For three decades now, the government has failed to act. I don't know what it means when Agriculture Minister Sharad Pawar says that he will hold an enquiry. Ever since I had been on the foodgrain chase, I have heard this promise time and again. For a sound-byte hungry journalism, these statements come in handy while reporting, but after the next story takes over, the bytes are all but forgotten. I hope CNN-IBN and NDTV do not let the issue die down once again. My reaction: The truth about India's wheat reserves is finally surfacing.
1) Around 90% of India's 2009/10 ending wheat stocks lies in the open and is no longer fit for human consumption
2) The shelf life of wheat stored in open is not more than one year, which means most of India's reserves has long since rotted away. Rather than dispose of this growing inventory of inedible wheat, India wastes valuable storage space stockpiling more of it every year.
3) To make matters worse, India's policy of buying all wheat at the same price regardless of its quality has been encouraging farmers focus on quantity rather than edibility. This means that most of India's wheat reserves were already of poor quality (if not inedible) at the time of harvest.

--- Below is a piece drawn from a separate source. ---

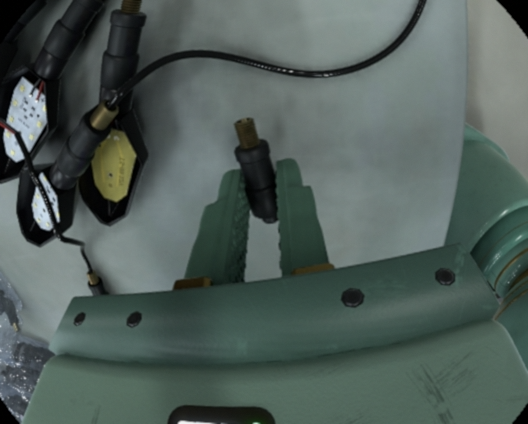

4) This explains why India has been extremely reticent to release its stocks despite spiraling food price inflation: they don't exist!
5) It took persistent double digit food inflation to finally focus the Indian media's attention on the country's rotting wheat reserves.

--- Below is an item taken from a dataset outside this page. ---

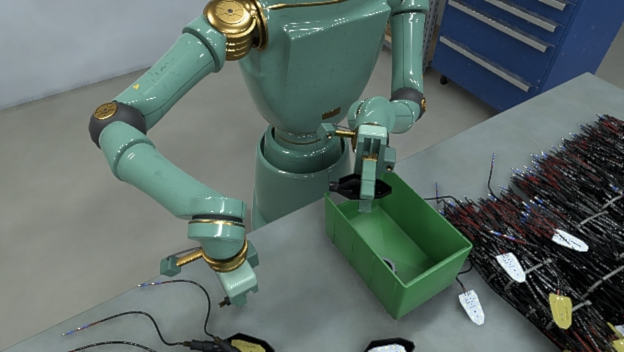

They too are supposed to have huge government reserves, yet despite spiraling food price inflation the authorities have been extremely reticent to release these stocks onto the market at anything like a sensible price.
Prediction: The USDA will completely ignore the news and pretend that all of India's wheat reserves still exist (like it did with the recent revelations from the USDA's attache in China that last season's crop was probably overstated to the tune of 8.5 MMT)
Conclusion: The world is heading towards an unprecedented food crisis in 2010. Once food inflation picks up in the US and around the world and the media begins to turn their attention to the problem, everyone will be horrified to learn that no one has any grain reserves. Then you will see TRUE panic. Panic which the can't waive its magic (money-printing) wand and make go away.
I am flying to Russia on Thursday (stayed in US longer than I planned), and I am not coming back anytime soon. Things are moving along well with the fund I launched to Invest in Russian Black Earth farmland.